The report states that “the rising wealth share of the top 3 percent of families is mirrored by the declining share of wealth held by the bottom 90 percent,” which fell from 33.2 percent in 1989 to 24.7 percent in 2013.

income_shares

Reserve Survey of Consumer Finances

The ongoing impoverishment of the population is an indictment of capitalism. There has been no genuine recovery from the Wall Street crash of 2008, only a further plundering of the economy by the financial aristocracy. The crisis precipitated by the rapacious, criminal practices of the bankers and hedge fund speculators has been used to restructure the economy to the benefit of the rich at the expense of everyone else.

Decent-paying jobs have been wiped out and replaced by low-wage, part-time and temporary jobs, with little or no benefits. Pensions and health benefits have come under savage attack, as seen in the bankruptcy of Detroit.

Not surprisingly, the Fed report has been buried by the American media, confined to the inside pages of the major newspapers.

Measured in 2013 dollars, a typical household received an income of $53,100 in 2007. By 2010, this had fallen to $49,000. It hit $46,700 by 2013. At the same time, the average income for the wealthiest tenth of families grew by ten percent.

While median income fell between 2010 and 2013, mean (average) income grew, from $84,100 to $87,200. The report noted that, “the decline in median income coupled with the rise in mean income is consistent with a widening income distribution during this period.”

For the poorest households, the drop in income has been even more dramatic. Among the bottom quarter of households, mean income fell a full 10 percent between 2010 and 2013.
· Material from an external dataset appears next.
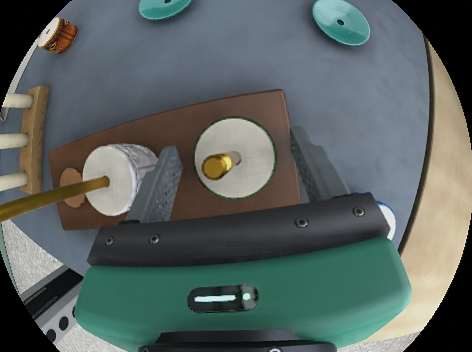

The report reveals other aspects of the social crisis. The share of young families burdened by education debt nearly doubled, from 22.4 percent to 38.8 percent, between 2001 and 2013. The share of young families with more than $100,000 in debt has grown nearly tenfold, from 0.6 percent to 5.6 percent.
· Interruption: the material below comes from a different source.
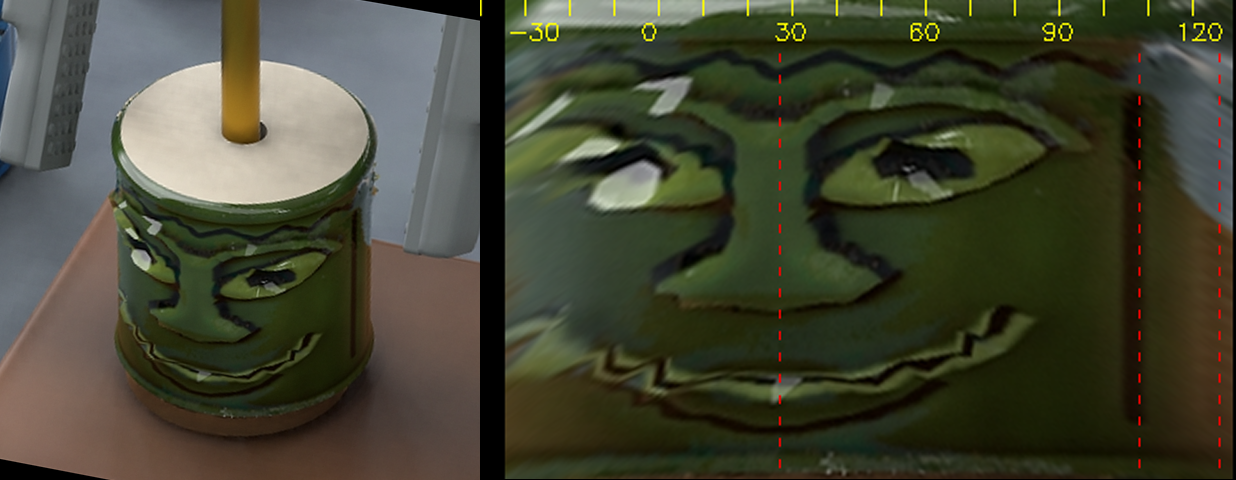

These statistics reflect both a historic and insoluble crisis of the profit system and the brutal policies of the American ruling class, which is carrying out a relentless assault on working people and preparing to go even further by dismantling bedrock social programs such as Medicare and Social Security. The data undercuts the endless talk of “partisan gridlock” in Washington and the media presentation of a political system paralyzed by irreconcilable differences between the Democratic and Republican parties.
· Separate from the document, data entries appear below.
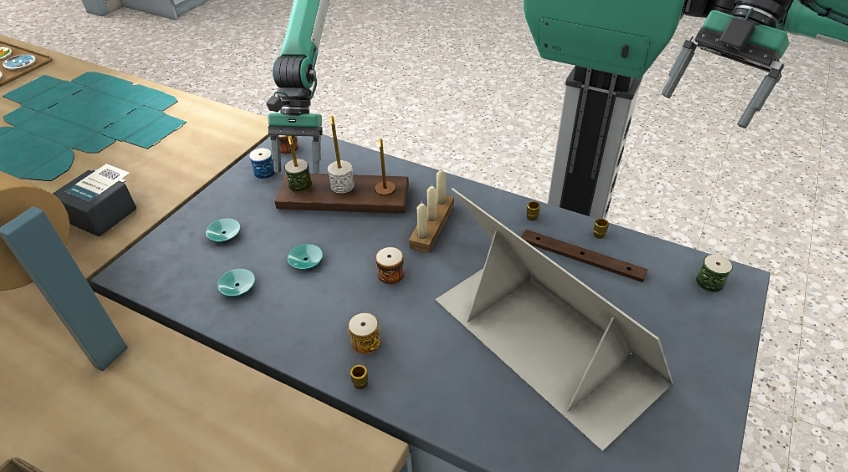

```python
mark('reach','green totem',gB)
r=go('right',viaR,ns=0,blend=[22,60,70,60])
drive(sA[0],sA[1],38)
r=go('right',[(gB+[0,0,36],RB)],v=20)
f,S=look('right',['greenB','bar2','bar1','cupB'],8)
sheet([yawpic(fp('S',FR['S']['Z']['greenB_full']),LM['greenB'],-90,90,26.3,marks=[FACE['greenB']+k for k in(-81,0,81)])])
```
There has, in fact, been a seamless continuity between the Bush and Obama administrations in the pursuit of reactionary policies of war abroad and class war at home. The two parties have worked hand in glove to make the working class pay for the crisis of the capitalist system.

The Federal Reserve has itself played a critical role in the growth of social inequality in the US. The bailout of the banks, estimated at $7 trillion, has been followed by six years of virtually free money for the banks.

Every facet of American life is dominated by the immense concentration of wealth at the very top of society. The grotesque levels of wealth amassed by the parasites and criminals who dominate American business, and the flaunting of their fortunes before tens of millions struggling to pay their bills and keep from falling into destitution, are fueling the growth of social anger. This anger will increasingly be directed against the entire economic and political system.

The figures released by the Fed reflect a society riven by class divisions that must inevitably trigger social upheavals. The explosive state of social relations is itself a major factor in the endless recourse by the Obama administration to military aggression and war, which serve to deflect internal tensions outward.

The growth of inequality likewise underlies the relentless attack on democratic rights in the US, including the massive domestic spying exposed by Edward Snowden and the use of militarized police to crack down on social opposition, as seen most recently in Ferguson, Missouri.